筆者がマンガ『赤ずきんチャチャ』を知ったのは、連載されていた月刊誌「りぼん」を妹が定期購読していたからです。男性にとって少女マンガは苦手なところもありますが、ギャグマンガには男女の違いはあまり感じられませんでした。
ですから、後に国民的アニメとなるさくらももこ先生の『ちびまる子ちゃん』、実写ドラマ化された『お父さんは心配性』の岡田あーみん先生のギャグセンスには注目していました。
そんな時、彩花みん先生の『赤ずきんチャチャ』の連載が始まり、一瞬にして心奪われました。どれくらいファンになったかというと、筆無精な私がファンレターを送ったほどです(ちなみに、他の漫画家先生には送ったことはありません)。
そんなわけで、アニメ化の情報が発表されたときは大喜びでしたが、情報が解禁されて不安に思うことがあったのです。それは、番組紹介に書かれた「マジカルプリンセスに変身」でした。その意味不明な一文を不安に思ったものです。
このアニメオリジナル展開はスポンサーの意向でした。当時、女児向けオモチャとあわせてヒットしていたアニメ作品『美少女戦士セーラームーン』の影響で、バトル要素を盛り込みたかったのでしょう。
もともと少女マンガのアニメ化でネックとなっていたのが、メインスポンサーとなる玩具メーカーで販売するオモチャでした。
最初はあまりセールスが期待されていなかった『ちびまる子ちゃん』でしたが、バッジや小物などがヒット商品となっていました。

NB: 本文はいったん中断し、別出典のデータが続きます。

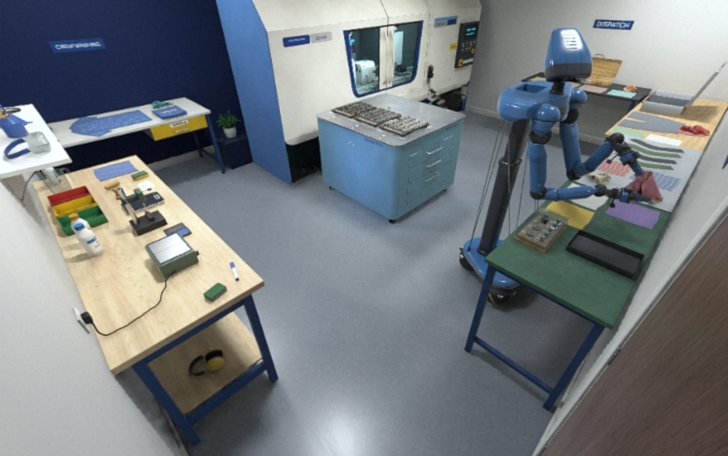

このヒットが少女マンガのアニメ化が進んだ理由のひとつでもあります。しかし、少女マンガではオモチャにできるようなアイテムは少なく、逆にオモチャをアイテムとして作品に出すという方法が行われました。
この方法は、少女マンガがアニメ化される際の定番となり、後の少女マンガ原作のアニメ作品でもよく行われるようになります。みなさんも登場人物たちの持っている小道具がオモチャと一緒だと思ったこと、ありますよね?

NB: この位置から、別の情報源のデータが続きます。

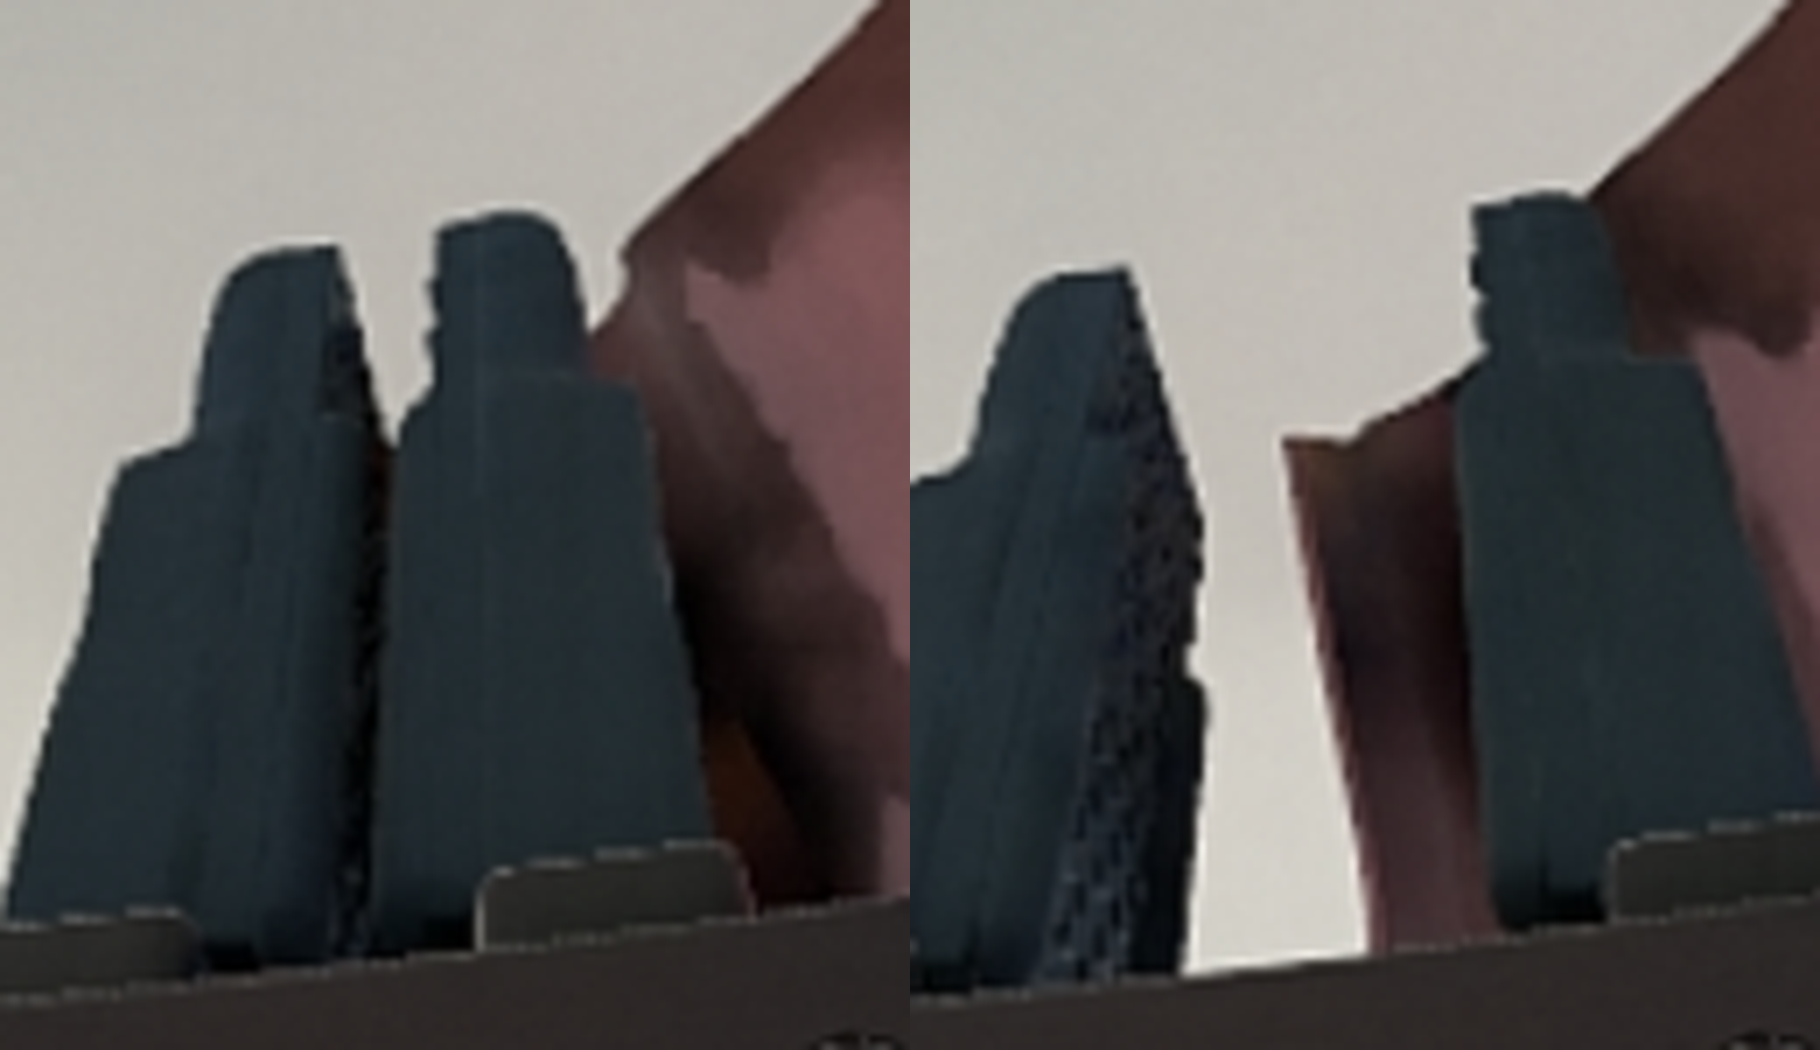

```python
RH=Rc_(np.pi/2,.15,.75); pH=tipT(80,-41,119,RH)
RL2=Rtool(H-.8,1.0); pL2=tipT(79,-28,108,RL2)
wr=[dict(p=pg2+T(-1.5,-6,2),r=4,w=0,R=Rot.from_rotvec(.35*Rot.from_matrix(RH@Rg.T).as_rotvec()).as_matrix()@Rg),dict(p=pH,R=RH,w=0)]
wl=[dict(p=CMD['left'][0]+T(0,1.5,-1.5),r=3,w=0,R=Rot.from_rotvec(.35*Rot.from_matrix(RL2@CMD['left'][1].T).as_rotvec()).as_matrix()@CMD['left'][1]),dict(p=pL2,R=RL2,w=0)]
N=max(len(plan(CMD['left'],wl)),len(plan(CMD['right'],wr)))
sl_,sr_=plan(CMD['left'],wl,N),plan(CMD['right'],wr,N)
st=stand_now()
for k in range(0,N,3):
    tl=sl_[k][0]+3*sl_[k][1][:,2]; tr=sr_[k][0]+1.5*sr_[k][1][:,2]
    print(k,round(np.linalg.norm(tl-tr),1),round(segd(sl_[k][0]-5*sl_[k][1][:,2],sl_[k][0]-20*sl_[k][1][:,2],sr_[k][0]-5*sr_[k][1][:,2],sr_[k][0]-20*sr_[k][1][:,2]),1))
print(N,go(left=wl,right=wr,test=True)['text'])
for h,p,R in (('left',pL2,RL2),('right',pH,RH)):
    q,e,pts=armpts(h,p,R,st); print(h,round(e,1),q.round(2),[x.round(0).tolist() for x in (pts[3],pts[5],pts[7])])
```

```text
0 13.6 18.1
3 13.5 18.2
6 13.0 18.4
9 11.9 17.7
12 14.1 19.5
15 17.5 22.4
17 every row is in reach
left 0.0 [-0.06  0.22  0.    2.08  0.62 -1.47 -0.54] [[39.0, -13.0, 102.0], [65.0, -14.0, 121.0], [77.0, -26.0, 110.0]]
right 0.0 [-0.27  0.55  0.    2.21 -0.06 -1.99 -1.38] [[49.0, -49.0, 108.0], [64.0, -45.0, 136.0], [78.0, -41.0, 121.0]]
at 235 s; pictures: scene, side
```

■「オリジナル展開」への不安を吹き飛ばした、プロの仕事
こうして、マンガとは違った物語になるかと思った『赤ずきんチャチャ』でしたが、その不安はすぐに吹き飛びました。それは、原作マンガの流れ通りにギャグの連発だったからです。
てっきりバトルものの要素が強くなるかと思ったのですが、そんなことはありませんでした。しかも、マジカルプリンセスの変身バンクシーンから必殺技バンクシーンまでの流れは、『水戸黄門』でいう印籠が出てくる形式美のパターンを思わせる、物語の流れを壊さない絶妙なものだったのです。

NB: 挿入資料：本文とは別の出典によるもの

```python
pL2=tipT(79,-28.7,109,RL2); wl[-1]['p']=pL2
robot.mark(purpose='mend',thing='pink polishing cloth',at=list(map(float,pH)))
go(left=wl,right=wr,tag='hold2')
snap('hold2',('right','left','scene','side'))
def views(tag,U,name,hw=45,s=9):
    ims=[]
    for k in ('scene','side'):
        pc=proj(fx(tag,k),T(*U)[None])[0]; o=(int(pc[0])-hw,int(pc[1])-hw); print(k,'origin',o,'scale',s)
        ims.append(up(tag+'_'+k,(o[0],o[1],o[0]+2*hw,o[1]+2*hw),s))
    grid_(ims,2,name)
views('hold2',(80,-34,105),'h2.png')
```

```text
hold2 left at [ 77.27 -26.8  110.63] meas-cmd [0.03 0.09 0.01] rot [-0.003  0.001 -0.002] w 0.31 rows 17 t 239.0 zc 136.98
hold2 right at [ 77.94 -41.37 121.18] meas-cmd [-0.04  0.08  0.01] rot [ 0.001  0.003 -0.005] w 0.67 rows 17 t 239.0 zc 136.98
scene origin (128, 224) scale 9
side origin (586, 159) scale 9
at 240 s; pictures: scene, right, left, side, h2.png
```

たいへん優秀なアニメスタッフたちが、原作マンガへのリスペクトを込めて制作したことがわかる、クオリティの高さが光る作品でした。むしろ、アニメオリジナルのギャグの方がハチャメチャだった時があったくらいです。
その評判は瞬(またた)く間にアニメファンの目に留まり、放送前はあまり評判にならなかった作品だったにもかかわらず、アニメ雑誌の紙面で特集されることが増えていきます。
オモチャのセールスも好評でした。その結果、最終的には放送も半年ほど延長されて約1年半、全74話が放映されました。しかも放送終了後半年ほどでOVA(オリジナルビデオアニメ)が3巻発売されています。これは、それだけの人気があったアニメ作品だったという証明だったと思います。
追記することは原作マンガにもあります。アニメオリジナルキャラだったはずのキャラが、その後の原作で登場していることです。
アニメでは強敵として登場し、ギャグ要素のなかったしいねちゃんの父親アクセルですが、原作マンガではしいねちゃんが好き過ぎて騒動のもとになるトラブルメーカーとして描かれています。
また、マンガオリジナルキャラの大魔王の息子の平八が、魔王の仕事をするときに着替えるコスチュームがアニメ版大魔王となっています。もちろんギャグ演出です。
このように、原作とアニメが異なる方向に進みながらも、それぞれをリスペクトして双方を際立たせた『赤ずきんチャチャ』は、原作とアニメどちらも甲乙付けがたい名作だったと思います。